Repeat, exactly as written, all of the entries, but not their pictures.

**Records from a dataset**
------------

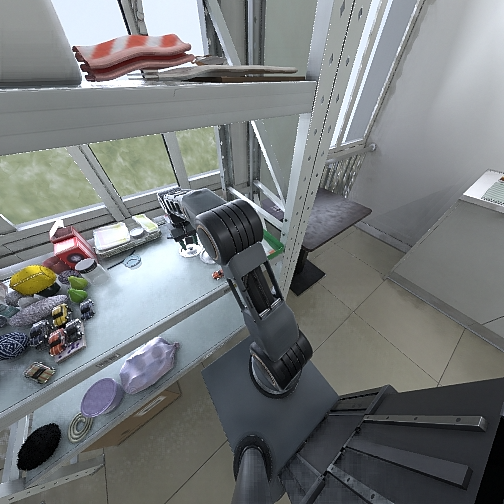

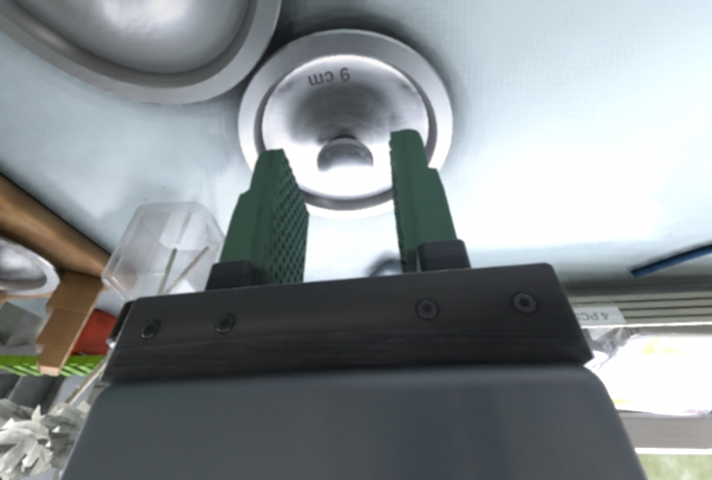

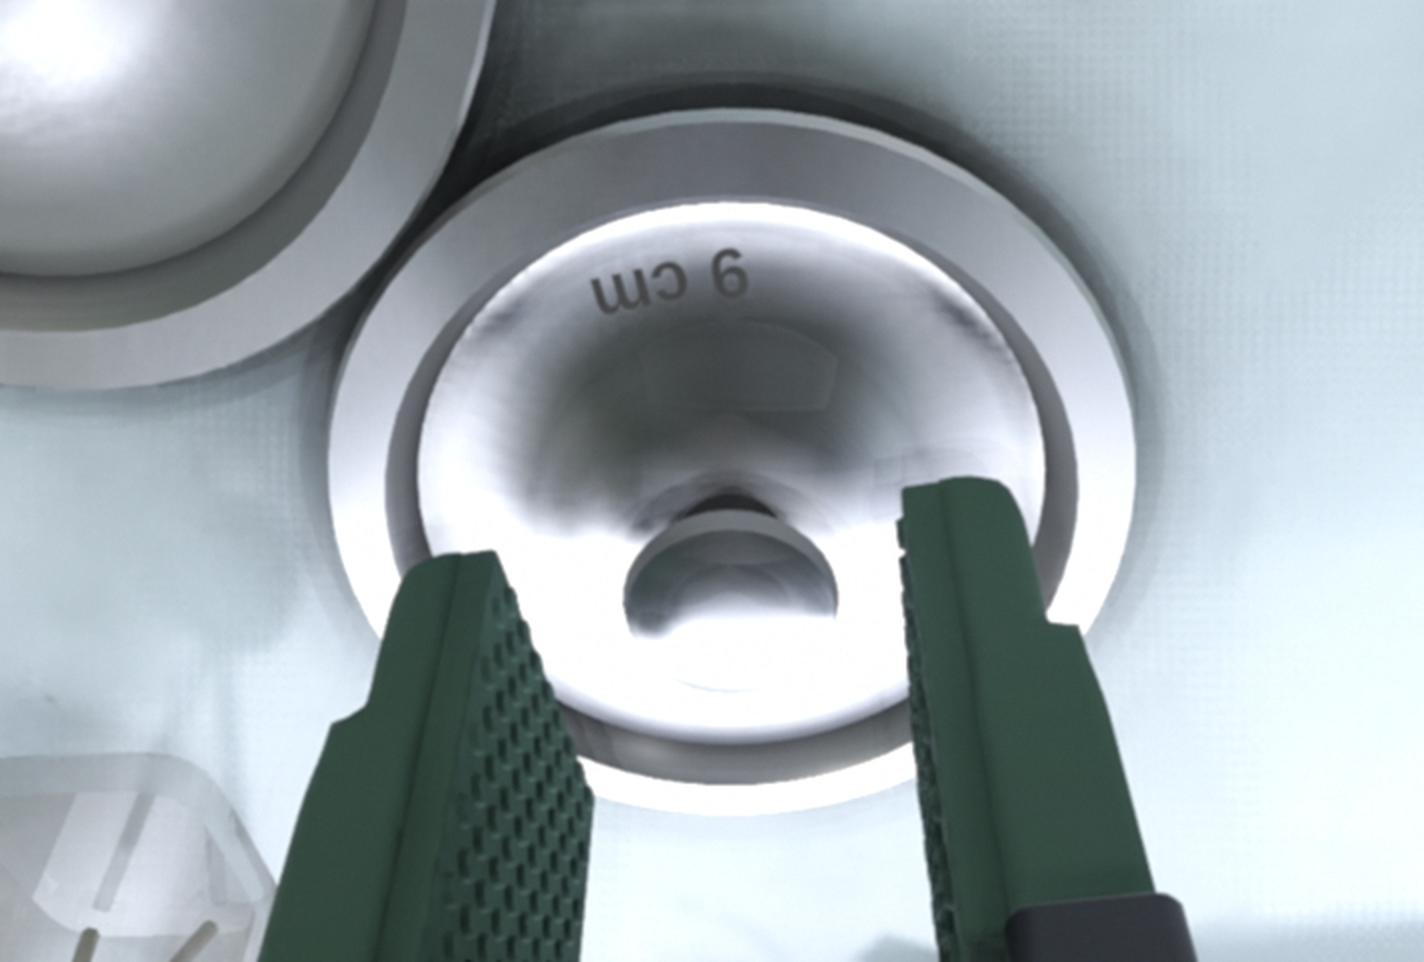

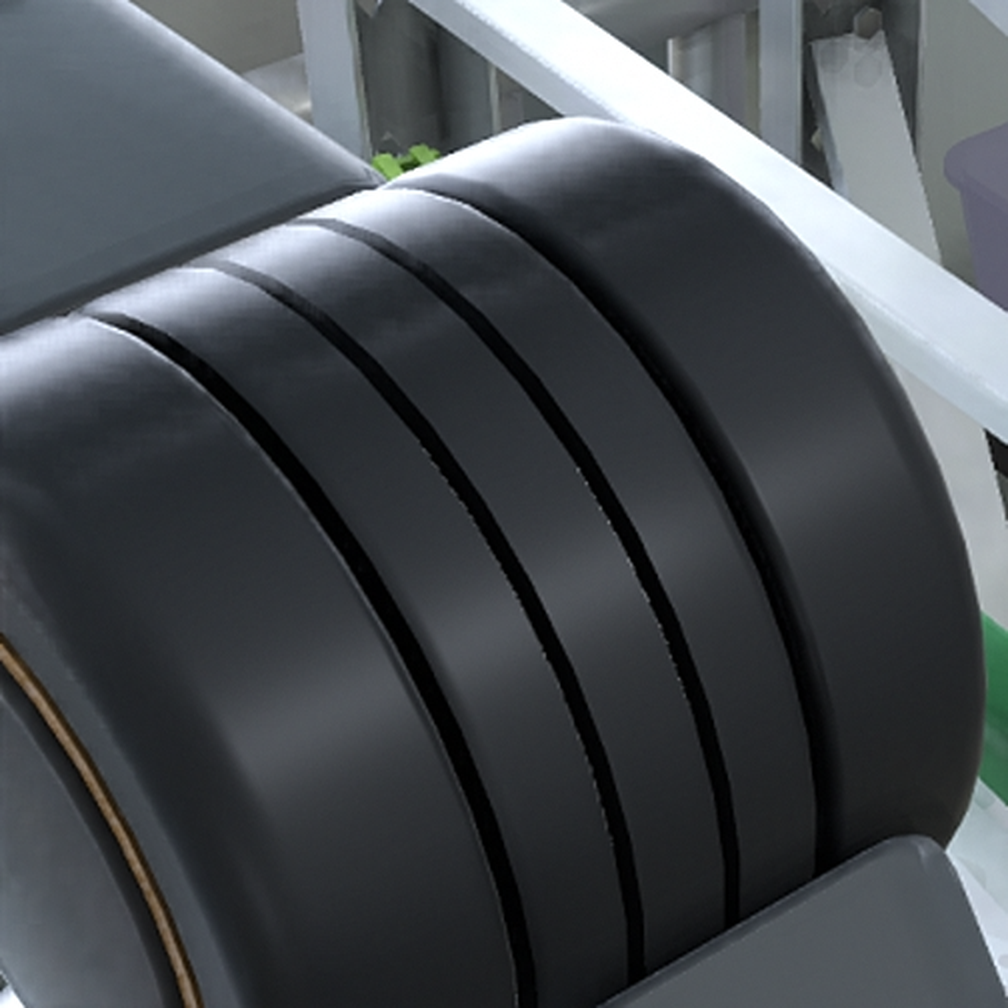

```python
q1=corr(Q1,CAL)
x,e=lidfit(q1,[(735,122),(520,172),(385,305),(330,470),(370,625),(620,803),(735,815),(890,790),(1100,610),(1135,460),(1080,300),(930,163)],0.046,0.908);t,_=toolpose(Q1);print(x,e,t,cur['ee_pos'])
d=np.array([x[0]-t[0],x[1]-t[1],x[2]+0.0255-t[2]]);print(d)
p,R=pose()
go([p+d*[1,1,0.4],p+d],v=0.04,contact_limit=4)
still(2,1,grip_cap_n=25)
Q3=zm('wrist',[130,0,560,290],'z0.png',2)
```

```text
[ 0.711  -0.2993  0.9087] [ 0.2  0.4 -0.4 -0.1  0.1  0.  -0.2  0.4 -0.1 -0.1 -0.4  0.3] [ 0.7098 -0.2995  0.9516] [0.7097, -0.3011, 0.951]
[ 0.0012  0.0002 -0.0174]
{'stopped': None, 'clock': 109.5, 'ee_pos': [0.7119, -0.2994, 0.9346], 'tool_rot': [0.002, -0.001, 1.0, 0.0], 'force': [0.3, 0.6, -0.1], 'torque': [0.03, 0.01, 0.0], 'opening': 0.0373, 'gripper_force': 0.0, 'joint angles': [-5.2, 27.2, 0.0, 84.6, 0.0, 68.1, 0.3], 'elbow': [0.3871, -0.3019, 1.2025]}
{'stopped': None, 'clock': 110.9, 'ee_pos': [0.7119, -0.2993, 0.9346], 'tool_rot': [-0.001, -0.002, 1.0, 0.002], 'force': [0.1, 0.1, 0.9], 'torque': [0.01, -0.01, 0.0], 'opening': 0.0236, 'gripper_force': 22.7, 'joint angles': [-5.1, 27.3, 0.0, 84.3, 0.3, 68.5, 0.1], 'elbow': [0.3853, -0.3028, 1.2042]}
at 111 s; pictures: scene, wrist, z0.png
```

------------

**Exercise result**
```python
q1=corr(Q1,CAL)
x,e=lidfit(q1,[(735,122),(520,172),(385,305),(330,470),(370,625),(620,803),(735,815),(890,790),(1100,610),(1135,460),(1080,300),(930,163)],0.046,0.908);t,_=toolpose(Q1);print(x,e,t,cur['ee_pos'])
d=np.array([x[0]-t[0],x[1]-t[1],x[2]+0.0255-t[2]]);print(d)
p,R=pose()
go([p+d*[1,1,0.4],p+d],v=0.04,contact_limit=4)
still(2,1,grip_cap_n=25)
Q3=zm('wrist',[130,0,560,290],'z0.png',2)
```

```text
[ 0.711  -0.2993  0.9087] [ 0.2  0.4 -0.4 -0.1  0.1  0.  -0.2  0.4 -0.1 -0.1 -0.4  0.3] [ 0.7098 -0.2995  0.9516] [0.7097, -0.3011, 0.951]
[ 0.0012  0.0002 -0.0174]
{'stopped': None, 'clock': 109.5, 'ee_pos': [0.7119, -0.2994, 0.9346], 'tool_rot': [0.002, -0.001, 1.0, 0.0], 'force': [0.3, 0.6, -0.1], 'torque': [0.03, 0.01, 0.0], 'opening': 0.0373, 'gripper_force': 0.0, 'joint angles': [-5.2, 27.2, 0.0, 84.6, 0.0, 68.1, 0.3], 'elbow': [0.3871, -0.3019, 1.2025]}
{'stopped': None, 'clock': 110.9, 'ee_pos': [0.7119, -0.2993, 0.9346], 'tool_rot': [-0.001, -0.002, 1.0, 0.002], 'force': [0.1, 0.1, 0.9], 'torque': [0.01, -0.01, 0.0], 'opening': 0.0236, 'gripper_force': 22.7, 'joint angles': [-5.1, 27.3, 0.0, 84.3, 0.3, 68.5, 0.1], 'elbow': [0.3853, -0.3028, 1.2042]}
at 111 s; pictures: scene, wrist, z0.png
```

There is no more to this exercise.